Consolidated performance snapshot
(Rs m) FY12 FY13 Change
Net sales 30,419 40,184 32.1%
Expenditure 27,107 35,366 30.5%
Operating profit (EBDITA) 3,312 4,818 45.5%
EBDITA margin (%) 10.9% 12.0%  
Other income 176 202 15.0%
Interest 772 1,275 65.1%
Depreciation & amortisation 66 100 51.6%
Profit before tax 2,650 3,645 37.6%
Tax 337 739 119.2%
Profit after tax 2,313 2,907 25.7%
Net profit margin (%) 7.6% 7.2%  
No. of shares (m)   179.1  
Diluted earnings per share (Rs)*   16.2  
P/E (x)   7.3  
*trailing 12 months earnings

What has driven performance in FY13?
  • Net sales grew by 32.1% YoY. Sales were driven by strong Domestic segment performance which grew by 46.5% YoY. The performance was attributed to increase in volumes as well as increased demand for gold due to fall in prices. The growth was also aided by uptick in demand for diamond jewellery. Exports, however, posted low growth of 2.8% YoY.

  • Operating profit margin increased by 1.1% YoY. The growth in margin was attributed to increased share of diamond jewellery in total sales as it commands better margin as compared to gold. The share of diamond in total sales was 31%; while gold contributed 69% in FY13.

  • EBIT margin of Exports segment improved significantly from 10% in FY12 to 14% in FY13. Exports segment witnessed foreign exchange gains accruing due to depreciation in rupee on a YoY basis. On the other hand, margin in domestic segment declined from 12.6% to 11.8% YoY.

  • Other income increased by 15% YoY. The company's interest cost increased sharply by 65.1% YoY. PCJ sources gold on lease based model and therefore has to pay interest on the same. Out of the total interest, 75% of the interest is w.r.t lease.

  • The company's debt, however, has declined from Rs 5.8 bn to Rs 2.3 bn YoY. Therefore, going forward the company expects its interest expenses to decline.

  • Net profit for the company increased by 25.7% YoY during FY13.
    Segment wise performance
      FY12 FY13 Change
    Exports
    Revenue (Rs m) 10,024 10,308 2.8%
    % of total revenues 33.0% 25.7%  
    EBIT margin 10.0% 14.0%  
    Domestic
    Revenue (Rs m) 20,395 29,876 46.5%
    % of total revenues 67.0% 74.3%  
    EBIT margin 12.6% 11.8%  

What to expect?

PCJ is on target with its expansion plans and has opened 6 new showrooms in the month of April and May. It plans to open 14 more stores to have a pan India presence by end of FY14. Also, the company will largely focus on the domestic market as there is huge untapped potential in the Indian gold retail segment.

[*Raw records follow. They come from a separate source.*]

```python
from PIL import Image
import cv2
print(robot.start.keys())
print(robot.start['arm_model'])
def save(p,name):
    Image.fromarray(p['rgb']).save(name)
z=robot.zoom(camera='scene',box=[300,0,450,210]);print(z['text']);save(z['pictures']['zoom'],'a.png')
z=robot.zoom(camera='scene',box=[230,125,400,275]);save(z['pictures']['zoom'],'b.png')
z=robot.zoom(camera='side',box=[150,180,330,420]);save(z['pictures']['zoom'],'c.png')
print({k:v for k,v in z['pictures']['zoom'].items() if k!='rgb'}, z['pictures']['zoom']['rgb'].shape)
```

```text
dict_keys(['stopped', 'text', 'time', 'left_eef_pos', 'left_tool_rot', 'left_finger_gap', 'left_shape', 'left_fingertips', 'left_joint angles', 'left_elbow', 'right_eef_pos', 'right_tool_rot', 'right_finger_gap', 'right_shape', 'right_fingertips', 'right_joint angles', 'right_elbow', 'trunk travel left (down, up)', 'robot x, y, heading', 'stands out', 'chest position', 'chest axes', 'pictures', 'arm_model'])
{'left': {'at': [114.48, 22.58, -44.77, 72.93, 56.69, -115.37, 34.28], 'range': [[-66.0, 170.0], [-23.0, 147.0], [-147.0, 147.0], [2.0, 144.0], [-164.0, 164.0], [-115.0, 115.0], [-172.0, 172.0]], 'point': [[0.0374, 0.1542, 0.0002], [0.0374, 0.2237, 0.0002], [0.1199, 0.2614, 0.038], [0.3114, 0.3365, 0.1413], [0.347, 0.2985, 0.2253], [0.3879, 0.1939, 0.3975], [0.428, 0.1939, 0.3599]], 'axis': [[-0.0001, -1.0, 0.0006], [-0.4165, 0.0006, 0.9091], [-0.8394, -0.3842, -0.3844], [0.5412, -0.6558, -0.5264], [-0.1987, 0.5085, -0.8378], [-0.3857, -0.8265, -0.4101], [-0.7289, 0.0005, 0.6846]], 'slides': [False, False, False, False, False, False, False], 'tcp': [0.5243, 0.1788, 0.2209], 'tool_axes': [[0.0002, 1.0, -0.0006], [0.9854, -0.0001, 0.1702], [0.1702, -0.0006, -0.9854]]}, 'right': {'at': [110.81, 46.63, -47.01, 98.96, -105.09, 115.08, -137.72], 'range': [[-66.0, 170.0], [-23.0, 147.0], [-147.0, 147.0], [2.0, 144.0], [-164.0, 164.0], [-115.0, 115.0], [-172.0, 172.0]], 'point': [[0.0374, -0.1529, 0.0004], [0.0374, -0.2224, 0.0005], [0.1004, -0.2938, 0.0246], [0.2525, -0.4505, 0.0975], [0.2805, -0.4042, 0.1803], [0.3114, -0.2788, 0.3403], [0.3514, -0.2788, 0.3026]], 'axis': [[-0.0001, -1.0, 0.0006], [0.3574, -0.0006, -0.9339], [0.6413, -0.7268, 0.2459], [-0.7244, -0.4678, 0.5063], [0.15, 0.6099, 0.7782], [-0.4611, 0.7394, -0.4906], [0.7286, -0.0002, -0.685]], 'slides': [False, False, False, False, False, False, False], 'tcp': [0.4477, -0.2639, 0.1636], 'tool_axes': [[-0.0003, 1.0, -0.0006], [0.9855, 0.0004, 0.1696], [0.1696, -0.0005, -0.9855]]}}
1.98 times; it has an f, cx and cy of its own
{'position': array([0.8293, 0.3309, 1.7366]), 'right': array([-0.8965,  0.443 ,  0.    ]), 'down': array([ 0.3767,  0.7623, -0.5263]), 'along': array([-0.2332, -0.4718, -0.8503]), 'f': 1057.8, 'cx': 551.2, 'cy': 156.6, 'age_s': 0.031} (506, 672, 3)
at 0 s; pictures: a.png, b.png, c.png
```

The recent RBI notification has restricted the import of gold on consignment basis. The company, however, clarified that the move by RBI to curb the speculative or transitory gold demand by traders and speculators. Therefore, genuine end users and jewellery makers like PCJ will not be impacted by this measure.

At the current prices of Rs 118, the stock is trading at a competitive multiple of 7.3 times its trailing twelve month earnings. Considering the above factors, we thus maintain our Buy view on the stock. However, we would like to gently remind you that your allocation to equities should be decided upon after keeping aside some safe cash. Also within your overall exposure to equities please ensure that you broadly follow our suggested asset allocation and that no single stock comprises more than 5% of your portfolio.